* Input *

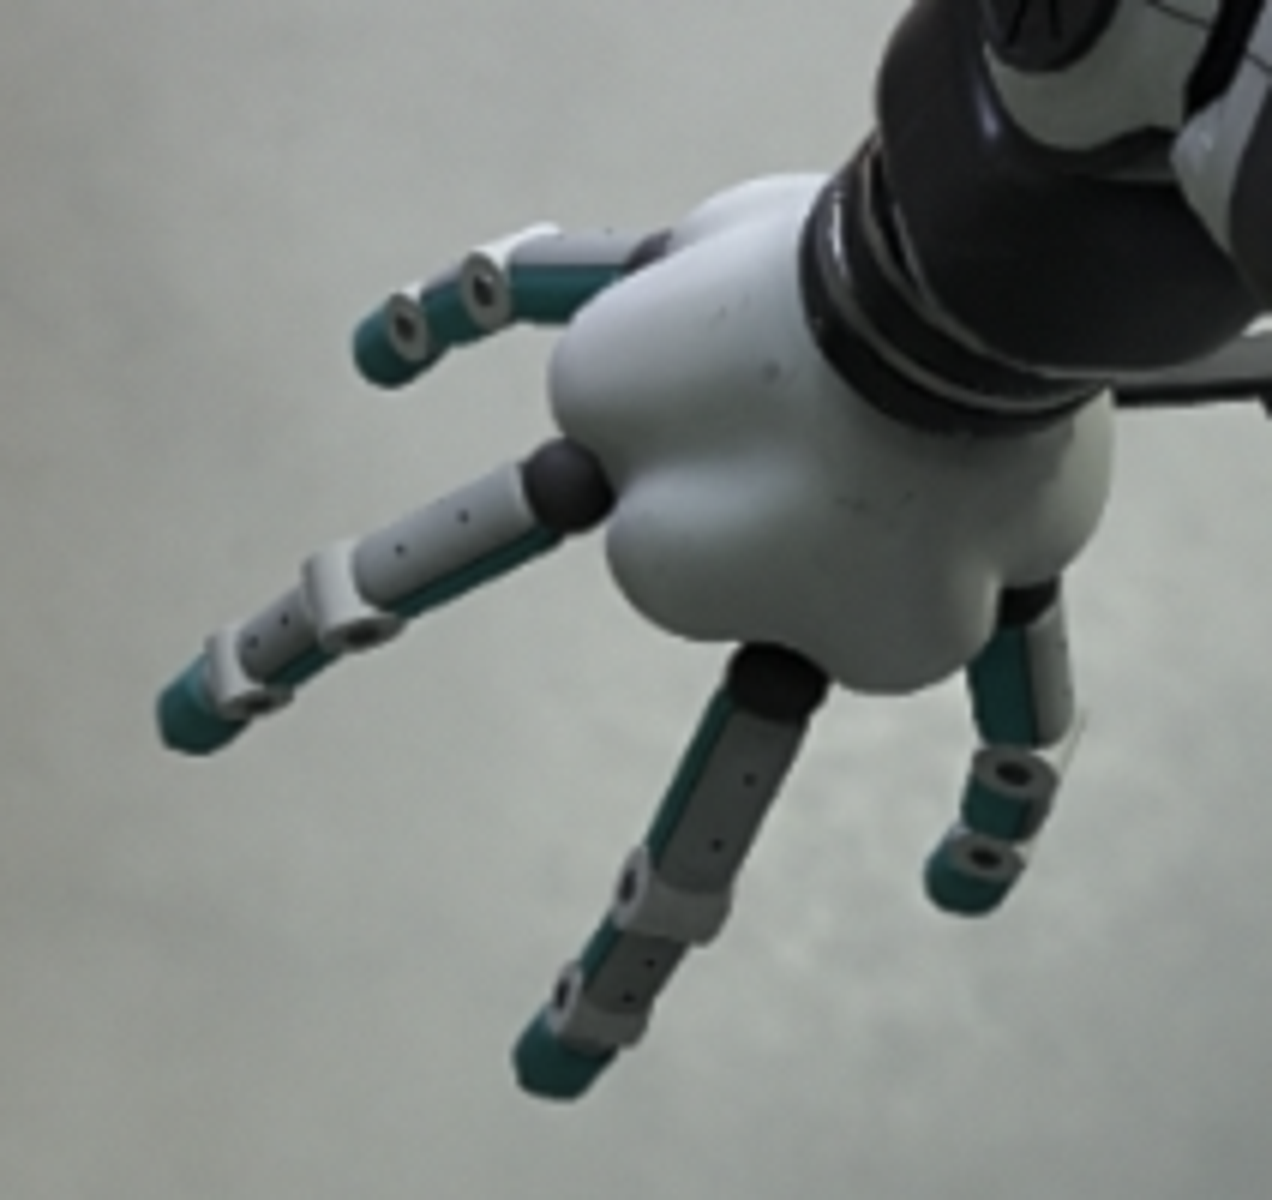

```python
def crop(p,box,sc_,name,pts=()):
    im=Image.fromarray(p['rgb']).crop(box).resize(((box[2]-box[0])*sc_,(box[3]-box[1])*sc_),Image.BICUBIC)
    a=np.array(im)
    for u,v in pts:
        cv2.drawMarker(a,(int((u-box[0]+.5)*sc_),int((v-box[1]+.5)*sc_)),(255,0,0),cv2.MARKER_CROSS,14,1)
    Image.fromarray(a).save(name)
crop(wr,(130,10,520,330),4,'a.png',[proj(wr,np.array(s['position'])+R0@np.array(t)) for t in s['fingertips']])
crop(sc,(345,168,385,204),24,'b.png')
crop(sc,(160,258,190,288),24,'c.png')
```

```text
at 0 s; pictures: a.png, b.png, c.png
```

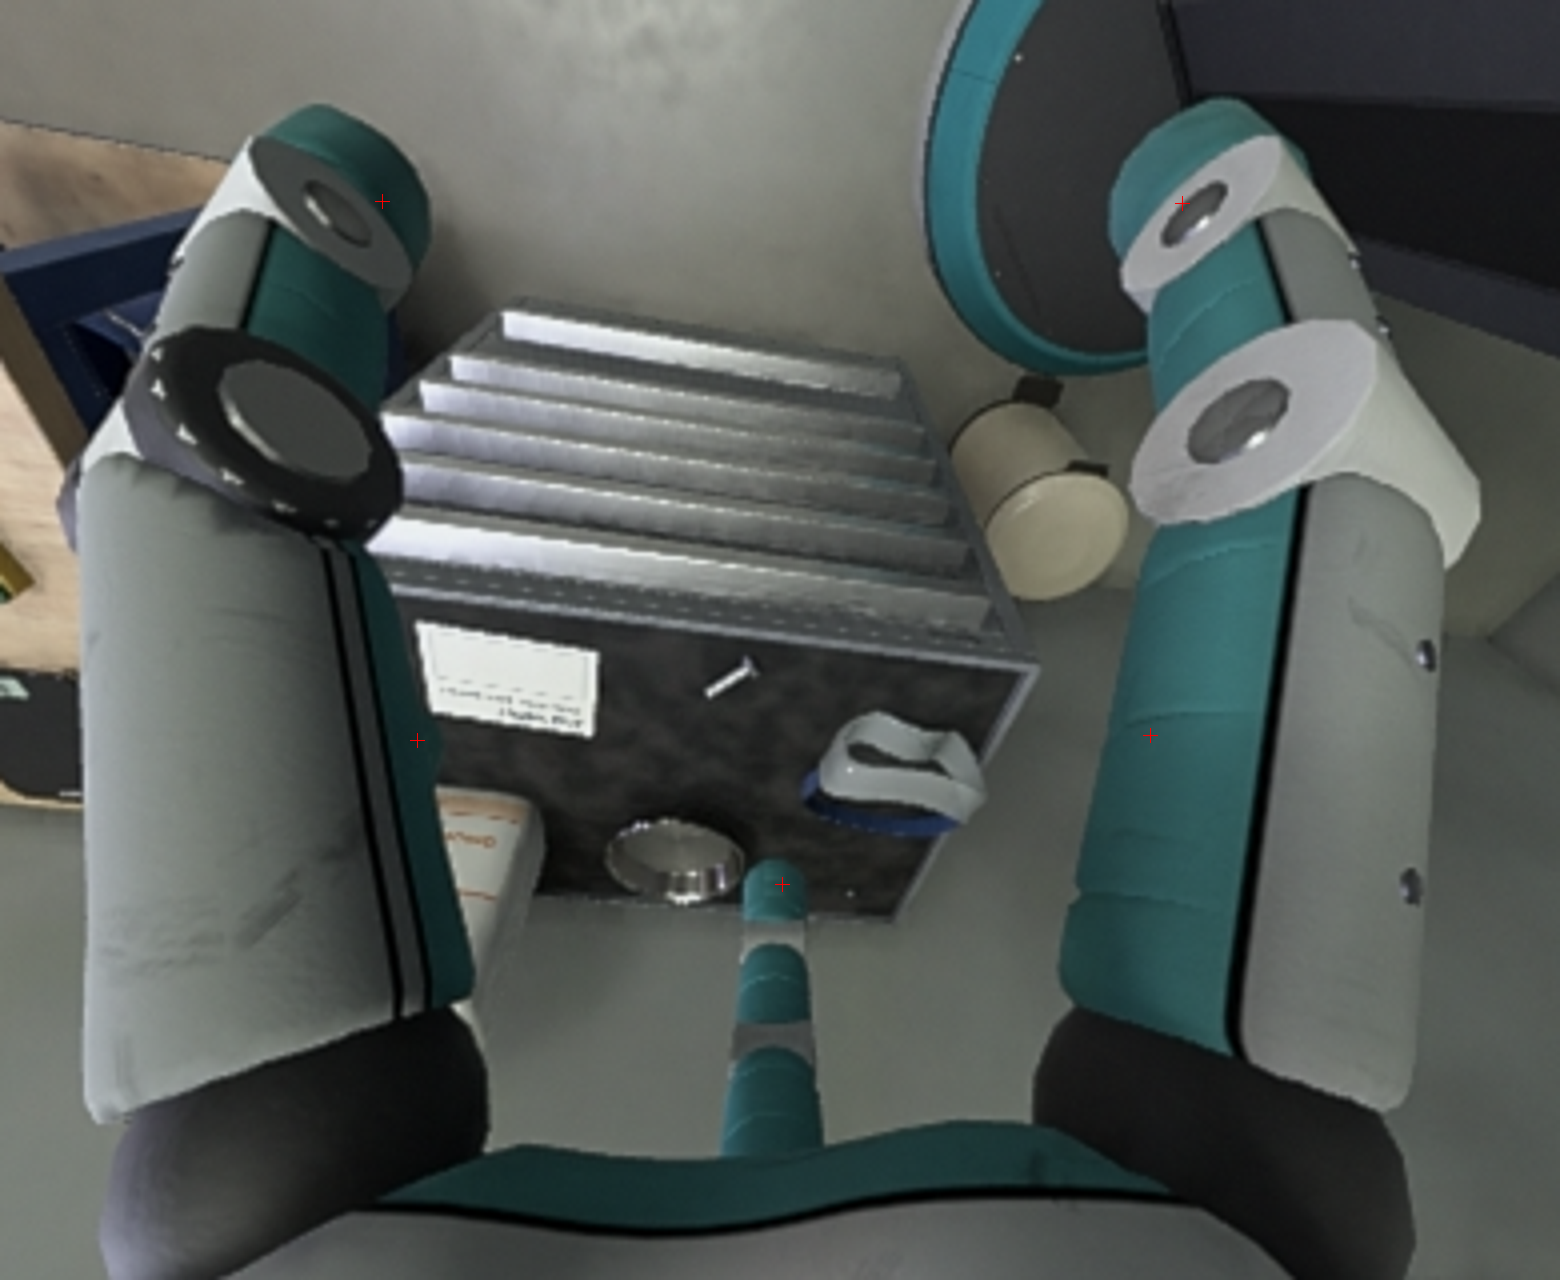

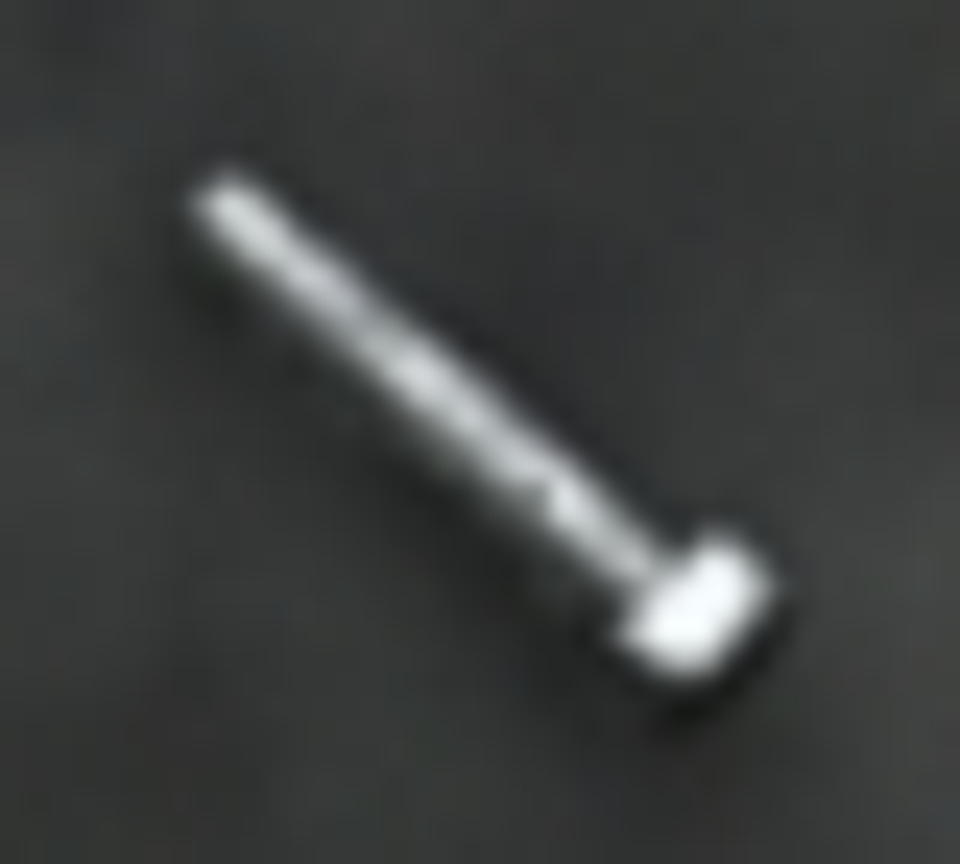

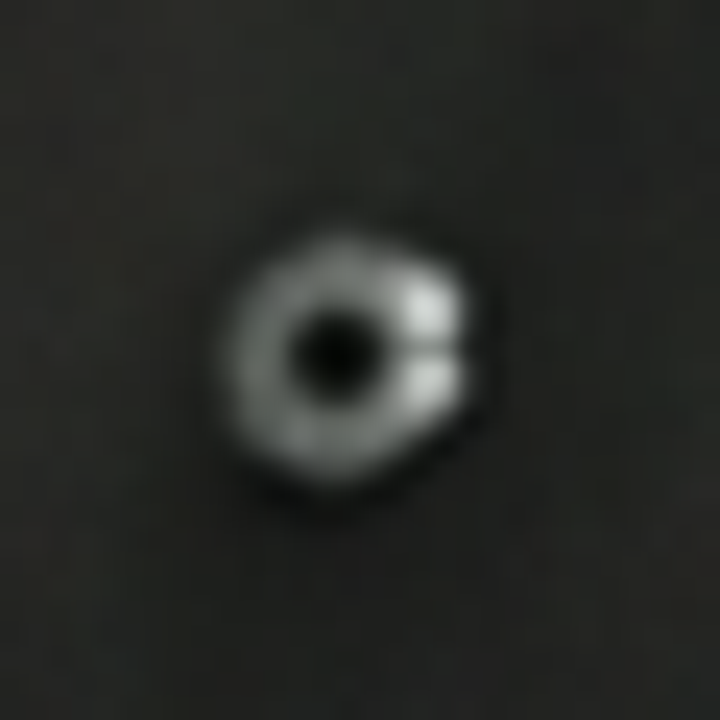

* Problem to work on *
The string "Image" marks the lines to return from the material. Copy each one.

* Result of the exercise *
    im=Image.fromarray(p['rgb']).crop(box).resize(((box[2]-box[0])*sc_,(box[3]-box[1])*sc_),Image.BICUBIC)
    Image.fromarray(a).save(name)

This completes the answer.